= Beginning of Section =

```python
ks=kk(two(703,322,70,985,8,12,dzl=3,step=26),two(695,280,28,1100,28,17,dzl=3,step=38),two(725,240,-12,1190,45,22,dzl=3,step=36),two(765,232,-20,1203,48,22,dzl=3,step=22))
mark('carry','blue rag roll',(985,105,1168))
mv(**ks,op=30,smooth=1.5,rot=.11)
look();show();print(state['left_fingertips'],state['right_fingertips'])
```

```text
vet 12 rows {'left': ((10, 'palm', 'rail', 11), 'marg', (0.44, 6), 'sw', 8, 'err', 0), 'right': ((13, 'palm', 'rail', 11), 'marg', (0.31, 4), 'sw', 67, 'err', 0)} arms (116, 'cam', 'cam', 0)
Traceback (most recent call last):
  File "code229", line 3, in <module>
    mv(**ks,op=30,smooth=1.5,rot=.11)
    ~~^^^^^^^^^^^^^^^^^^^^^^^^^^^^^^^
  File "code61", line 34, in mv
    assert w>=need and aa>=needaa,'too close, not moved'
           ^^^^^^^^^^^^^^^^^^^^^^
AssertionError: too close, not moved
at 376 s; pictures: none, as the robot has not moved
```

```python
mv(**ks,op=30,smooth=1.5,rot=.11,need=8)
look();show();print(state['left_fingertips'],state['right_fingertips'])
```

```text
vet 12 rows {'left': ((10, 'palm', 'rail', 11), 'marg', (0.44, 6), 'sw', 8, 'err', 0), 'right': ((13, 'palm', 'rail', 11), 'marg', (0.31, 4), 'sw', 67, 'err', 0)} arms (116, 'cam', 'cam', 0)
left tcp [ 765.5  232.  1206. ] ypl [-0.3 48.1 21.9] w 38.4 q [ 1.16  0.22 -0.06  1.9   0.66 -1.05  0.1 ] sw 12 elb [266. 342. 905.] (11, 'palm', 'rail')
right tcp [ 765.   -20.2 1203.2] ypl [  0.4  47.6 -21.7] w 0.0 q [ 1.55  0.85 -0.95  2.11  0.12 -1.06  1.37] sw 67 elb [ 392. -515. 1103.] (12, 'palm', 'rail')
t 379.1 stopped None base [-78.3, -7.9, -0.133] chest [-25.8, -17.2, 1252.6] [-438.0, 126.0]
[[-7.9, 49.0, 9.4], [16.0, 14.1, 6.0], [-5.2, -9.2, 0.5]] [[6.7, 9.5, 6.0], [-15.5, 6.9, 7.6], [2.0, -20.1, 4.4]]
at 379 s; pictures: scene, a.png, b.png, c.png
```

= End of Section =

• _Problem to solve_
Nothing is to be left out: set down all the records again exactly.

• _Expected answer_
```python
ks=kk(two(703,322,70,985,8,12,dzl=3,step=26),two(695,280,28,1100,28,17,dzl=3,step=38),two(725,240,-12,1190,45,22,dzl=3,step=36),two(765,232,-20,1203,48,22,dzl=3,step=22))
mark('carry','blue rag roll',(985,105,1168))
mv(**ks,op=30,smooth=1.5,rot=.11)
look();show();print(state['left_fingertips'],state['right_fingertips'])
```

```text
vet 12 rows {'left': ((10, 'palm', 'rail', 11), 'marg', (0.44, 6), 'sw', 8, 'err', 0), 'right': ((13, 'palm', 'rail', 11), 'marg', (0.31, 4), 'sw', 67, 'err', 0)} arms (116, 'cam', 'cam', 0)
Traceback (most recent call last):
  File "code229", line 3, in <module>
    mv(**ks,op=30,smooth=1.5,rot=.11)
    ~~^^^^^^^^^^^^^^^^^^^^^^^^^^^^^^^
  File "code61", line 34, in mv
    assert w>=need and aa>=needaa,'too close, not moved'
           ^^^^^^^^^^^^^^^^^^^^^^
AssertionError: too close, not moved
at 376 s; pictures: none, as the robot has not moved
```

```python
mv(**ks,op=30,smooth=1.5,rot=.11,need=8)
look();show();print(state['left_fingertips'],state['right_fingertips'])
```

```text
vet 12 rows {'left': ((10, 'palm', 'rail', 11), 'marg', (0.44, 6), 'sw', 8, 'err', 0), 'right': ((13, 'palm', 'rail', 11), 'marg', (0.31, 4), 'sw', 67, 'err', 0)} arms (116, 'cam', 'cam', 0)
left tcp [ 765.5  232.  1206. ] ypl [-0.3 48.1 21.9] w 38.4 q [ 1.16  0.22 -0.06  1.9   0.66 -1.05  0.1 ] sw 12 elb [266. 342. 905.] (11, 'palm', 'rail')
right tcp [ 765.   -20.2 1203.2] ypl [  0.4  47.6 -21.7] w 0.0 q [ 1.55  0.85 -0.95  2.11  0.12 -1.06  1.37] sw 67 elb [ 392. -515. 1103.] (12, 'palm', 'rail')
t 379.1 stopped None base [-78.3, -7.9, -0.133] chest [-25.8, -17.2, 1252.6] [-438.0, 126.0]
[[-7.9, 49.0, 9.4], [16.0, 14.1, 6.0], [-5.2, -9.2, 0.5]] [[6.7, 9.5, 6.0], [-15.5, 6.9, 7.6], [2.0, -20.1, 4.4]]
at 379 s; pictures: scene, a.png, b.png, c.png
```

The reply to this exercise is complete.